Frankly, I wanted to use less fuel to save money. Reducing carbon emissions was an upside. The RAM could do 18 miles per gallon (mpg) on a highway, or 12 mpg in a city. For an extra $25 per day, I was offered a smaller Chevy with twice the fuel efficiency. Over nine days, this would add an extra $225 to my rental bill. By my late-night math, I’d just about break even if I drove over 2,600 highway miles or 1,500 city miles [3]. I planned to do a lot of driving through West Virginia, but not nearly this much. I chose the cheaper, high-emissions option.
We face decisions like this every day, trading off cost savings with environmental impact. We often do not stop to run the calculations, lacking time or information. The economist’s view on a simple fix is to price carbon emissions, so that the implicit cost of climate change is reflected in our purchasing decisions without needing to give it additional thought.
Yet if carbon emissions were priced, I probably would have made the same decision at the rental desk. The US’s Environmental Protection Agency estimates that 8.9kg of carbon is produced per gallon of petrol. My estimated 1,000-mile drive would generate about half to three quarters of a tonne of carbon [4]. The Chevy alternative would save less than half a tonne of emissions. The World Bank suggests a price of $226 to $385 per tonne is necessary by 2030 to limit the global temperature rise to 1.5 degrees Celsius, an agreed target. Real-world carbon prices fall well below this, at around $46 in the UK and $66 in the EU for electricity-generated emissions and just $17.64 in the North-East of the USA where I was driving. Even at the highest end of this range, the RAM would still be cheaper [5].
I drove away from the lot in my enormous car, blending in perfectly as I visited coal country. We often lament the political difficulty of applying controversial carbon prices. Yet what is striking about this situation is how businesses, not government, could have shaped my behaviour by providing more information.
Had Dollar, the rental car company, presented the fuel efficiency of the different options, I could have calculated an all-in price of my rental in advance. They could have even offered a tool to do this for me, which would have differentiated them from competitors. Partly this is my fault for choosing the mystery option, then experiencing a large change fee at the rental desk. However, had I known the extent of the difference in fuel use, I could have pre-booked the smaller car at a higher price and still saved money.
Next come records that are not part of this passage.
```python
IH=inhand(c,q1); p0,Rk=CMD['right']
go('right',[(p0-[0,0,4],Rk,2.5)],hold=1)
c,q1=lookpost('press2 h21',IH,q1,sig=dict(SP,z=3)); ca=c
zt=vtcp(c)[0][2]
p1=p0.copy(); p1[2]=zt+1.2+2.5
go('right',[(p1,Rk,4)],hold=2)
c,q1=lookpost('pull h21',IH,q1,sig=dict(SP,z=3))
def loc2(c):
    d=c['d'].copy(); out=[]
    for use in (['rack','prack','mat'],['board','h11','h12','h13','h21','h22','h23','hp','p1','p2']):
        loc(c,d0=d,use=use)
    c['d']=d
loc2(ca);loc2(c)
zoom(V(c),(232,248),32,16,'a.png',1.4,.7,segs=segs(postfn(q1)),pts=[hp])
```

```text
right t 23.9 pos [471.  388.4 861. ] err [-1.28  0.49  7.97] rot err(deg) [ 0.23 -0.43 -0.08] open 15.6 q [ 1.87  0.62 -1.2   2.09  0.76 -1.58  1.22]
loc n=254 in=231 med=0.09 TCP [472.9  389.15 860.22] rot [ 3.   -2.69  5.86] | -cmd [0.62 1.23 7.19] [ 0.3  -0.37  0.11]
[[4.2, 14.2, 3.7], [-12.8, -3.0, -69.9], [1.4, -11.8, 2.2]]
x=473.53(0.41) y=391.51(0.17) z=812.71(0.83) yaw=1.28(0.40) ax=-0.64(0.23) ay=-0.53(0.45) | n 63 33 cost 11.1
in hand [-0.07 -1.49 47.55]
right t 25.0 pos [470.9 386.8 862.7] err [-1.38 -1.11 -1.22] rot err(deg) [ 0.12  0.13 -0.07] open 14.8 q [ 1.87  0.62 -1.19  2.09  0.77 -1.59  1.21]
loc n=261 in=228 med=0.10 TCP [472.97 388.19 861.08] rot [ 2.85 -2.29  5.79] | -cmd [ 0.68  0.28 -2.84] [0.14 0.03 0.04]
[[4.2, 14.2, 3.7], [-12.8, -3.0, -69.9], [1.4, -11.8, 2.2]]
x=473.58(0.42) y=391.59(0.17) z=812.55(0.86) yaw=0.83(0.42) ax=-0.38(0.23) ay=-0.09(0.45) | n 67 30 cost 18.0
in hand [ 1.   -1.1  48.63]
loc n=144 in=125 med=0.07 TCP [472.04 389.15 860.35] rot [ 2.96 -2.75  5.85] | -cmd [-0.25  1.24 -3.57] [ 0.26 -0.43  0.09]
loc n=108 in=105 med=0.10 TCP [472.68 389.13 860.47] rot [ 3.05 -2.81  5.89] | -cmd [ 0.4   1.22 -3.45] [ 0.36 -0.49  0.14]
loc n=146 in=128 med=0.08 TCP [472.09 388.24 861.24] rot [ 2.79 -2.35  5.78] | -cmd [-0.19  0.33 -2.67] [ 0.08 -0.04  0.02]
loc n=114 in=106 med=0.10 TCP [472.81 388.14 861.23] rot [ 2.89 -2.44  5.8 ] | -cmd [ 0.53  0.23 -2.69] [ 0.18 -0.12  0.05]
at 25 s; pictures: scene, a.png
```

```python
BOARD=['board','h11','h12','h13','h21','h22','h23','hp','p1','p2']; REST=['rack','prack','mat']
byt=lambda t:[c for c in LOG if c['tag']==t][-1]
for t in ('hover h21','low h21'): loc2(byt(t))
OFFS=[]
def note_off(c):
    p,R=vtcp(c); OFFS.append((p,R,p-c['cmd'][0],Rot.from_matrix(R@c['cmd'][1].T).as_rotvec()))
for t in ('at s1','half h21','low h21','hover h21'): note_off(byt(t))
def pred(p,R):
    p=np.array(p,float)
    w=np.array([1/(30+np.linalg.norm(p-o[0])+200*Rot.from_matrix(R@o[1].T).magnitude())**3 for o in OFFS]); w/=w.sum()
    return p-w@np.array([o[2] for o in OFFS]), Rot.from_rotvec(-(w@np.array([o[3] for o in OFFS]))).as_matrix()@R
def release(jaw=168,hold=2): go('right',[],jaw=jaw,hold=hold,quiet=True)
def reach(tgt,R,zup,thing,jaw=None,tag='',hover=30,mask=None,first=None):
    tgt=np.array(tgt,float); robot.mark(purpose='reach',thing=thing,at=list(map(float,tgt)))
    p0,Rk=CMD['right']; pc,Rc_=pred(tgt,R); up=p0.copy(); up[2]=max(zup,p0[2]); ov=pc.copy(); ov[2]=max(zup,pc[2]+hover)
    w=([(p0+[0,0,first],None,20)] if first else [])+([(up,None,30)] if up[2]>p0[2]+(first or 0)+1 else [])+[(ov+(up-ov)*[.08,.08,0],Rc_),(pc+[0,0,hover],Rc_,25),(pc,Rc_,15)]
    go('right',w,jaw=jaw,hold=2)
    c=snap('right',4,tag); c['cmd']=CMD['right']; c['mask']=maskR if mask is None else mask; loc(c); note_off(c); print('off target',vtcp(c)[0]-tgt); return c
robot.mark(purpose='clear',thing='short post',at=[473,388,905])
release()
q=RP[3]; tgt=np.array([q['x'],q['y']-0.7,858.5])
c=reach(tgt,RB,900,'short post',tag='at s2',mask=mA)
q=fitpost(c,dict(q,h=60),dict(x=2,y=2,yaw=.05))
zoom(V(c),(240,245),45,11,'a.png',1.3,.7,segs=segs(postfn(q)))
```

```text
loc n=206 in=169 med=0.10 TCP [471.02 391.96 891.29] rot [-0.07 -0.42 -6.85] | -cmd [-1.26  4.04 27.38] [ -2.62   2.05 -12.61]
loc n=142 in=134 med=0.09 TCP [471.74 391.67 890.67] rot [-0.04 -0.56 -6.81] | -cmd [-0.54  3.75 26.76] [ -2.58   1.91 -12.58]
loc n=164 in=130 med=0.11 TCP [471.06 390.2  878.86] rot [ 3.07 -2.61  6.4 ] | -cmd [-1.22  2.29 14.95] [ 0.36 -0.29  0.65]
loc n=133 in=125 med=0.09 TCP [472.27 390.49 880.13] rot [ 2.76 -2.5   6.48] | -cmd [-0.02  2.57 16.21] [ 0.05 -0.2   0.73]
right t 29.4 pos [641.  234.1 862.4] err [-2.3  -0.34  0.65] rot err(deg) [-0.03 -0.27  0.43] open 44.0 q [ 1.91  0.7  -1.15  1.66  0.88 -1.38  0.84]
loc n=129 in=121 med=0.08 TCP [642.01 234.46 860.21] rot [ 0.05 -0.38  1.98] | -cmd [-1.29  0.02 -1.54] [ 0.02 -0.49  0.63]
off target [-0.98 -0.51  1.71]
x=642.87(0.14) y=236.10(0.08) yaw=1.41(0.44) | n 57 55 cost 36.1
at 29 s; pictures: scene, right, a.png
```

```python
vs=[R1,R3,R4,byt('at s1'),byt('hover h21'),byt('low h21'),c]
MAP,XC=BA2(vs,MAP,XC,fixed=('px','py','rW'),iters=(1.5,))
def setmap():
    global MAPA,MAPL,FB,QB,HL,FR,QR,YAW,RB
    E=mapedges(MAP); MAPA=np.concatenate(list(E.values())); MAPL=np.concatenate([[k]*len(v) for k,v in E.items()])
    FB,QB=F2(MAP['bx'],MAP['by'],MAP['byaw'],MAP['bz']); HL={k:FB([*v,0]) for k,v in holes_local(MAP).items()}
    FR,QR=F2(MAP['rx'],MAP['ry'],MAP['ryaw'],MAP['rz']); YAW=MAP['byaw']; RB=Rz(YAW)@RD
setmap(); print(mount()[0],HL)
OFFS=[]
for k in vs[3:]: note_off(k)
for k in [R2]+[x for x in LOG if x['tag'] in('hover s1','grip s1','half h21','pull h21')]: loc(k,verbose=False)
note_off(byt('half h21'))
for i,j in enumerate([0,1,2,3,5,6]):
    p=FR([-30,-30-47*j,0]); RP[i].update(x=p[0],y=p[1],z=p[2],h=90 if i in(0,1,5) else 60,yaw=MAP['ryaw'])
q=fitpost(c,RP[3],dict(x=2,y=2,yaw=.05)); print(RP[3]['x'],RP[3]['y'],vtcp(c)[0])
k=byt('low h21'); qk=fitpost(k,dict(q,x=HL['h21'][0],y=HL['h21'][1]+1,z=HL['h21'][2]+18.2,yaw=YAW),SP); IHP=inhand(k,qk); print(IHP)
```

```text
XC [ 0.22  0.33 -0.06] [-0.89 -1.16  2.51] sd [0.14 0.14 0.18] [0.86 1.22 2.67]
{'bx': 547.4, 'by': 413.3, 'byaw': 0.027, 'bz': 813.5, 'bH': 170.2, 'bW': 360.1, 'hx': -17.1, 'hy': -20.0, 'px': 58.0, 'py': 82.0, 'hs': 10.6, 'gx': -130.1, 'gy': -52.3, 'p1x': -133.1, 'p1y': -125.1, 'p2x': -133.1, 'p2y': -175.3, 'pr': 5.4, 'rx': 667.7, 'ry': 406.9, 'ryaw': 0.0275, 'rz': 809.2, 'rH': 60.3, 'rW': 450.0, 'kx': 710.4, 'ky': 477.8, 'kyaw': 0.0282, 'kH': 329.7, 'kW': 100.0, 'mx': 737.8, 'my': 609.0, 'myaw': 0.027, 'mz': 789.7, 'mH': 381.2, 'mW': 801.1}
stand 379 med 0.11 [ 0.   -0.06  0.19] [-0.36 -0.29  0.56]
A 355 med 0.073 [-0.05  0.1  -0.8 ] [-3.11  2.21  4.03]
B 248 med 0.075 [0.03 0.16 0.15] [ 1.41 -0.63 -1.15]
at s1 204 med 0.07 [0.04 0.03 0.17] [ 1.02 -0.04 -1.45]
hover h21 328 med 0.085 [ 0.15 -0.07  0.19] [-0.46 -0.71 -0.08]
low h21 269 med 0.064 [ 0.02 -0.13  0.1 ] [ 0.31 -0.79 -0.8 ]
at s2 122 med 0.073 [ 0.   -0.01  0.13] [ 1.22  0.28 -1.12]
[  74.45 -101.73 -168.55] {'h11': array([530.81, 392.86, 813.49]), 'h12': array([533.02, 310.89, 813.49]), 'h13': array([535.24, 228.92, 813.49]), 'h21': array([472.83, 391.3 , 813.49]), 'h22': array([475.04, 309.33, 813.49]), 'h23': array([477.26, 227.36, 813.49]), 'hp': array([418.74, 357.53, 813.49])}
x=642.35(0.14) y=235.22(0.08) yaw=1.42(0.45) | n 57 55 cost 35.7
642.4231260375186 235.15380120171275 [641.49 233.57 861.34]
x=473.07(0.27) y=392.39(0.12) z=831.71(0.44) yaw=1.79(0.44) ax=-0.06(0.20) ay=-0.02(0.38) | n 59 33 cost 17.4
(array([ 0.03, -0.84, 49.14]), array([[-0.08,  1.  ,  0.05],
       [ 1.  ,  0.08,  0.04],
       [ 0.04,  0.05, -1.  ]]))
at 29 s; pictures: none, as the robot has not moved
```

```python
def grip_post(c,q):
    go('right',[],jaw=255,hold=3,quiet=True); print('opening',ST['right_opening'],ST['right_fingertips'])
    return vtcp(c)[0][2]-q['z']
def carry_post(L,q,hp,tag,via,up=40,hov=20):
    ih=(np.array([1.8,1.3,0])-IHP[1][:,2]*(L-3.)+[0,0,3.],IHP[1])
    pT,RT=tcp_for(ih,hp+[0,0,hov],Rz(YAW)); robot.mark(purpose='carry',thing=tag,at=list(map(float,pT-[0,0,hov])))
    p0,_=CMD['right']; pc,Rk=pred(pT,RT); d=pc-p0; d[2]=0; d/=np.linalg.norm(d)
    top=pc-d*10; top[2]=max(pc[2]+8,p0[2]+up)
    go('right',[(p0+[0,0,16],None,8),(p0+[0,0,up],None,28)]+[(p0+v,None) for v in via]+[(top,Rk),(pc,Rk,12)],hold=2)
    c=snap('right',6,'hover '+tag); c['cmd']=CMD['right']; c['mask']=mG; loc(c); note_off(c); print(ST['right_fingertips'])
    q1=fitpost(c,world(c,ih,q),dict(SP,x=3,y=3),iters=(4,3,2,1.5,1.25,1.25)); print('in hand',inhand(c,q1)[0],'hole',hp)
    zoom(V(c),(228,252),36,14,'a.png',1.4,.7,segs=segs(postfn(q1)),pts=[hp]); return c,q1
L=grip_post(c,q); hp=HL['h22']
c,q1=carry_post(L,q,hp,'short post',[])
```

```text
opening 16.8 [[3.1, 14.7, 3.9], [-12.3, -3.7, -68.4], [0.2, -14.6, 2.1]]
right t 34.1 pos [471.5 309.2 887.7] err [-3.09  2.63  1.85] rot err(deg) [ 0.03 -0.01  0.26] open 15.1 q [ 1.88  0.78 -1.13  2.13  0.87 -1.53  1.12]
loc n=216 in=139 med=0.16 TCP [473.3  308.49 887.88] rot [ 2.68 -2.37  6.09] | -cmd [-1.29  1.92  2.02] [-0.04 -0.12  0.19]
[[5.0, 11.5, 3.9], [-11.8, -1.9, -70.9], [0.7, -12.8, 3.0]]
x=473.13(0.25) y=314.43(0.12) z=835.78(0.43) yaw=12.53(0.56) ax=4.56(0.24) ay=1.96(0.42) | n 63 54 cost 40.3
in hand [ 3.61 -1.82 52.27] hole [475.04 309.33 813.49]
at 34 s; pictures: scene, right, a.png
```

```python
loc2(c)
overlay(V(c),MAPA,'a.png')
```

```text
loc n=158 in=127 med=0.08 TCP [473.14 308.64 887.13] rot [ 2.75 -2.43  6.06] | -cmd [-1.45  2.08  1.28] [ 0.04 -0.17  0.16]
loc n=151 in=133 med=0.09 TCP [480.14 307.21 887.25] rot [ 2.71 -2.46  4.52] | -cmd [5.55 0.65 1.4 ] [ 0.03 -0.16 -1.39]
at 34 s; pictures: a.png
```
I also spent very little time considering an electric car. West Virginia is the 44th ranked state on public charging stations per capita [6] with just under 9 stations per hundred thousand residents. In market leaders like Massachusetts and California, this figure is 5 times higher. As a visitor with no guaranteed residential charge point and long drives to rural areas, I was worried about how to charge the vehicle. I learned that Dollar’s most common mystery vehicle assignment is an EV because they are the least popular, but they ran out on the night of my rental. Had I booked it, I would have saved immensely on fuel and emissions.
With small changes, Hertz, the parent company of Dollar, could do more on their commitment to sustainability. They priced their EVs at a higher rate, which made me reluctant to select this option when combined with the charging inconvenience. Although their sustainability report claims that they provide customer education and that they partner with electric charging companies, no such information was presented at the point of sale with Dollar. With an adjustment to their user interface, they could show the total cost of the rental and fuel to help customers select their vehicle. This would potentially persuade more people to choose electric and Hertz could capture upside from increased rental revenue.
Hertz isn’t the only business that stands to benefit from introducing lower emissions business models for transport. The service stations that offer electric chargers tend to earn higher non-fuel revenues as people make a rest stop out of their charging visit. Hotels could offer charging services, and potentially earn higher room rates than their competitors if they can offer savings on car bills.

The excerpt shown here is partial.